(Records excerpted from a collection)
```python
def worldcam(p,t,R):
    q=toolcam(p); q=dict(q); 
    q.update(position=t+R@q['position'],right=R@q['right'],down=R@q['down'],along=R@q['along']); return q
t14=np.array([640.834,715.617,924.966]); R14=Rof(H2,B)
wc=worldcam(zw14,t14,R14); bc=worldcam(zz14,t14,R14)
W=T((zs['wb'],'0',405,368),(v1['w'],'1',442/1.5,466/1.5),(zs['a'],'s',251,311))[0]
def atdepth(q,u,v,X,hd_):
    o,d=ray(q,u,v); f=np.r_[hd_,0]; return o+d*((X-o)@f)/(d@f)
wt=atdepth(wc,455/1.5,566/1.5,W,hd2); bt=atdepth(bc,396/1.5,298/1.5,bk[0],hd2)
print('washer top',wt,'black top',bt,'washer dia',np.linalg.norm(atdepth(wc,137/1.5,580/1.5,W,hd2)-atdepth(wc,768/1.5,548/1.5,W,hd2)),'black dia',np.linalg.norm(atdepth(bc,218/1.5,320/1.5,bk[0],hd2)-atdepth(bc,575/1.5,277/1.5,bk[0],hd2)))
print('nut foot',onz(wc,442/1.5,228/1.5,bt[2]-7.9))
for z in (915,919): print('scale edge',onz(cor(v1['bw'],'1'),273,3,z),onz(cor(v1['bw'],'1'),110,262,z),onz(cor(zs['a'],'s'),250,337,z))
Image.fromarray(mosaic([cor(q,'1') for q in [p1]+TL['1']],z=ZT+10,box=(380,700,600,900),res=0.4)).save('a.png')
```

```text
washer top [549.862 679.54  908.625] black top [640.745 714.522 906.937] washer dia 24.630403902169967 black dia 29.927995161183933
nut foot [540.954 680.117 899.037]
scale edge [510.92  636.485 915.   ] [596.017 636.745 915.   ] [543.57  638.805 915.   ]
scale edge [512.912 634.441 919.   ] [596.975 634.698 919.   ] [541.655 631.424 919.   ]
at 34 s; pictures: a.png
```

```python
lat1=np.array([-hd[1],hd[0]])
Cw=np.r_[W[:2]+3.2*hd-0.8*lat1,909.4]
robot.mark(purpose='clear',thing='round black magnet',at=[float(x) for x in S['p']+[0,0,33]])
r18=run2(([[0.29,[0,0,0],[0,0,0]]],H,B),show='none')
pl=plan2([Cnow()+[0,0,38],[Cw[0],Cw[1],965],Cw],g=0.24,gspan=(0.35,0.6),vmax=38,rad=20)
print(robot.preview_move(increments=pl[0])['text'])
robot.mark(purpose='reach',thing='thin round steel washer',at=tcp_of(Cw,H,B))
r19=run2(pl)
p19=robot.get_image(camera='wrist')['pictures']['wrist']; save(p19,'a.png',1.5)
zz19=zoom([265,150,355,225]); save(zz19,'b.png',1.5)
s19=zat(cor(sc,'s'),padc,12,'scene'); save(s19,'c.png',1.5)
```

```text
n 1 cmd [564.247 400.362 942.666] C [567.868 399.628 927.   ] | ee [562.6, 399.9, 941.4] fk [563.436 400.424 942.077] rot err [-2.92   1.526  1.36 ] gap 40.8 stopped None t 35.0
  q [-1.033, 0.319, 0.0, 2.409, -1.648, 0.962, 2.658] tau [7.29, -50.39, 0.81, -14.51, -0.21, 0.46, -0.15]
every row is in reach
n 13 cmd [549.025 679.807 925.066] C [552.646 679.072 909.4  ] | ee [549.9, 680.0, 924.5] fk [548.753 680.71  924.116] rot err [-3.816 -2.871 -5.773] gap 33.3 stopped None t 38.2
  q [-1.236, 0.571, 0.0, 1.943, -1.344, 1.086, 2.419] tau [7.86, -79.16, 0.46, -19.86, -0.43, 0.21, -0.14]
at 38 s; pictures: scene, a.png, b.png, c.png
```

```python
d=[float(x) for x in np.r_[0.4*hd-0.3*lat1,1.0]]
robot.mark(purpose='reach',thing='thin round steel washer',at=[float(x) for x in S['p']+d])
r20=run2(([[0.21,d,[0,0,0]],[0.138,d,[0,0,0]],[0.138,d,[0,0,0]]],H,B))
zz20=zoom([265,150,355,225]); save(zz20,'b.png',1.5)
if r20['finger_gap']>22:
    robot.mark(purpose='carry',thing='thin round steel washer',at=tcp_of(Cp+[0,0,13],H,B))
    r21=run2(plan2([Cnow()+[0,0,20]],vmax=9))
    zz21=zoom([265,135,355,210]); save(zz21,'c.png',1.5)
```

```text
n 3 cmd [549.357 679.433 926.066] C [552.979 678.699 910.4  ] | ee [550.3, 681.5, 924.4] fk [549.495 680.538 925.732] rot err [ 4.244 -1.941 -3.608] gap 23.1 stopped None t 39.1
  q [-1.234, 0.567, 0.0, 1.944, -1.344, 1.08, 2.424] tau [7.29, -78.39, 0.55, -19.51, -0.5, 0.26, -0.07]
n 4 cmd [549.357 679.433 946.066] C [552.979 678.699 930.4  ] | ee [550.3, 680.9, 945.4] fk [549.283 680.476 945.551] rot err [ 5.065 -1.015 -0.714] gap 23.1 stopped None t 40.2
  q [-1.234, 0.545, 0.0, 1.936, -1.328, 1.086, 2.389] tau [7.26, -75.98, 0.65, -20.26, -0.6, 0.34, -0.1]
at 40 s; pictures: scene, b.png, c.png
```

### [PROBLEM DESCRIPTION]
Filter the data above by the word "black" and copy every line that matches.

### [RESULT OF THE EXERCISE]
print('washer top',wt,'black top',bt,'washer dia',np.linalg.norm(atdepth(wc,137/1.5,580/1.5,W,hd2)-atdepth(wc,768/1.5,548/1.5,W,hd2)),'black dia',np.linalg.norm(atdepth(bc,218/1.5,320/1.5,bk[0],hd2)-atdepth(bc,575/1.5,277/1.5,bk[0],hd2)))
washer top [549.862 679.54  908.625] black top [640.745 714.522 906.937] washer dia 24.630403902169967 black dia 29.927995161183933
robot.mark(purpose='clear',thing='round black magnet',at=[float(x) for x in S['p']+[0,0,33]])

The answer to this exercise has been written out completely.